“Endlich können wir wieder diskutieren. Endlich kann ich wieder meinem Ärger Luft machen. Und endlich kann ich dir wieder widersprechen.” Ein zufriedenes Grinsen breitete sich auf Guidos Gesicht aus.
Nahezu ein halbes Jahr konnte ich mit Guido nur über Kurznachrichten diverser sozialer Netzwerke kommunizieren: Weltreise. In seinem Fall wohl eher ein Humpeln und Hinken von Job zu Job und Projekt zu Projekt. Gewissermaßen ein ultra-moderner Zeitarbeiter. Zeitarbeit in ihrer individuellsten Form. Sicherlich aber mit vertrauenswürdiger Bezahlung, aber mit komplizierten Steuerjahresausgleich.
Guido hat vermutlich die meisten Länder bereist, in denen Felix Magath schon eigekauft hat. “Ich habe dabei allerdings mehr mitgenommen als Felix Magath”, tönte Guido als wir uns an diesem Wochenende nach langer Zeit wieder sahen. “Und deutlich mehr mitgehen lassen”, antwortete ich und musste Guido in der Folge doch Recht geben. Es war weniger ich, der Guido Recht gab, sondern viel mehr der 20 jährige Sebastian Polter. Der junge Stürmer vom VfL Wolfsburg sorgte mit seinem Siegtreffer in der 78. Spielminute gegen den 1. FC Köln für einen gelungenen Rückrundenstart in der VW-Stadt. “Da kauft der Magath mit den VW-Millionen in der großen weiten Welt ein und ein Eigengewächs von um die Ecke macht die Bude”, zeigte sich Guido erfreut.

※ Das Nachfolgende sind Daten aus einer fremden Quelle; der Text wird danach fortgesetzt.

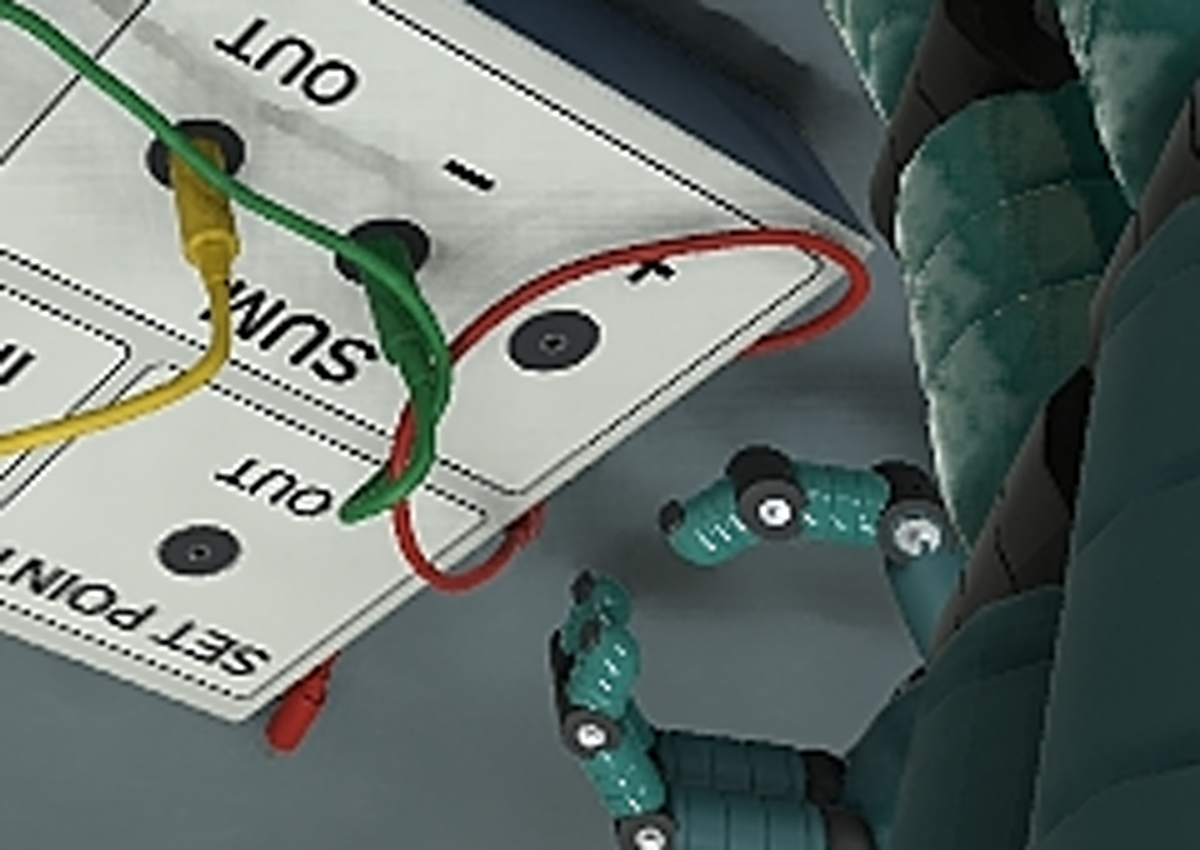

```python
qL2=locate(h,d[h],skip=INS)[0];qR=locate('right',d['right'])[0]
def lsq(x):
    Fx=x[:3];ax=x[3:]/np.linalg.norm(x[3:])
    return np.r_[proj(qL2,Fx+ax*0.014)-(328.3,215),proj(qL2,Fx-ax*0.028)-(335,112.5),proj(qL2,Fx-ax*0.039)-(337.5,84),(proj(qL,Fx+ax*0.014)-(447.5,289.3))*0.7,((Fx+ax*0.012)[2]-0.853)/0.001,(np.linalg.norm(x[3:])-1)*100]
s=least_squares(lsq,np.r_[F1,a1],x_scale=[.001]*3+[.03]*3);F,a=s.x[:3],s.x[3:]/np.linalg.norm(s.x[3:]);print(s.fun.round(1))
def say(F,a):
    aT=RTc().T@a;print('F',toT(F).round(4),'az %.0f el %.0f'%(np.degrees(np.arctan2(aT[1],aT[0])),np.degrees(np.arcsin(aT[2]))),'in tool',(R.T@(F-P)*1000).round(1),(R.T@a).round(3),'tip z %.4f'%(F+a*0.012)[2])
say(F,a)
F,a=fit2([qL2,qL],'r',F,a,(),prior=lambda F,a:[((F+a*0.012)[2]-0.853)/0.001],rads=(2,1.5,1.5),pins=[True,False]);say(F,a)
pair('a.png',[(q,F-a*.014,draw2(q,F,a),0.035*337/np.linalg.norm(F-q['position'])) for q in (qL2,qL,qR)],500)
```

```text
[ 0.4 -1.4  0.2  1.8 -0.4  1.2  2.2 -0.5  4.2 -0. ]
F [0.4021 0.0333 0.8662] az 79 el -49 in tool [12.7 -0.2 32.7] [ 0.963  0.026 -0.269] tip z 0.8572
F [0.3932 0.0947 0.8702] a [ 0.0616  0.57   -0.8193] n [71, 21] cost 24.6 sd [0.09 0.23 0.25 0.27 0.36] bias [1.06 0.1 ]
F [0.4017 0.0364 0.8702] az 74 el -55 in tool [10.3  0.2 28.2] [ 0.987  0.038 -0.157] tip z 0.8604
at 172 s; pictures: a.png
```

In der Tat hatte Felix Magath neue Portuguisen, Schweizer, Brasilianer und Tschechen in der Startelf verpackt, doch für Jubelarien bewarb sich keiner der Genannten. Letztlich war der Sieg nicht erst seit vier Wochen, sondern bereits seit vier Jahren im Verein und kommt nicht aus Sao Paolo oder Guimaraes, sondern aus Wilhelmshaven. Gekostet hat er auch nicht über vier Millionen Euro, sondern ist ablösefrei aus Braunschweig gekommen. “Vielleicht erkennt Magath ja irgendwann seinen eigenen Wahnsinn. Verstärkungen sind ja vollkommen in Ordnung, aber muss es immer direkt für viel Geld aus aller Welt sein? Die Masse ist ja erschreckend.”, sagte Guido.
Am Ende zeigte sich Magath sehr zufrieden und betonte, die Bundesliga sei die stärkste Liga der Welt, weshalb es schwierig sei, sich einzugewöhnen. “Die stärkste Liga der Welt?“, fragte Guido, “die stärkste Liga der Welt? Nur weil die Premier League mal ein wenig in der Königsklasse strauchelt – dafür aber mit hoher Wahrscheinlichkeit die Europa League gewinnt – müssen wir nun nicht übermütig werden. Unser Deutscher Meister hat den Winter schließlich auf europäischer Ebene nicht überlebt.”
“Auch wenn sie nicht die Beste ist, so ist sie zumindest die Ausgeglichenste.”, warf ich ein. In England erstreckt sich über die Liga hinweg wahrscheinlich am meisten Qualiät, allerdings hat der Tabellendritte der Premier League schon acht Punkte Rückstand auf den Tabellenführer – der Tabellenvierte liegt sogar 13 Punkte hinter der Spitze. In Frankreich fehlt die Qualität und in Italien kann man den Ergebnissen nicht trauen. In Spanien hat Real Madrid an der Spitze fünf Punkte Vorsprung auf den FC Barcelona. 14 Punkte sind es auf den Dritten und 18 auf den Tabellenvierten. Das alles, während in Deutschland drei Mannschaften punktgleich die Tabellen anführen und der Vierte einen einsamen Zähler dahinter weilt.
Guido widersprach mir nicht.
Bei Guidos Guide geht es jeden Dienstag um den letzten Bundesliga-Spieltag, den internationalen Fußball, sowie um aktuelle Stammtischthemen, die sich mit dem Lederball beschäftigen. Und natürlich Guidos Meinung.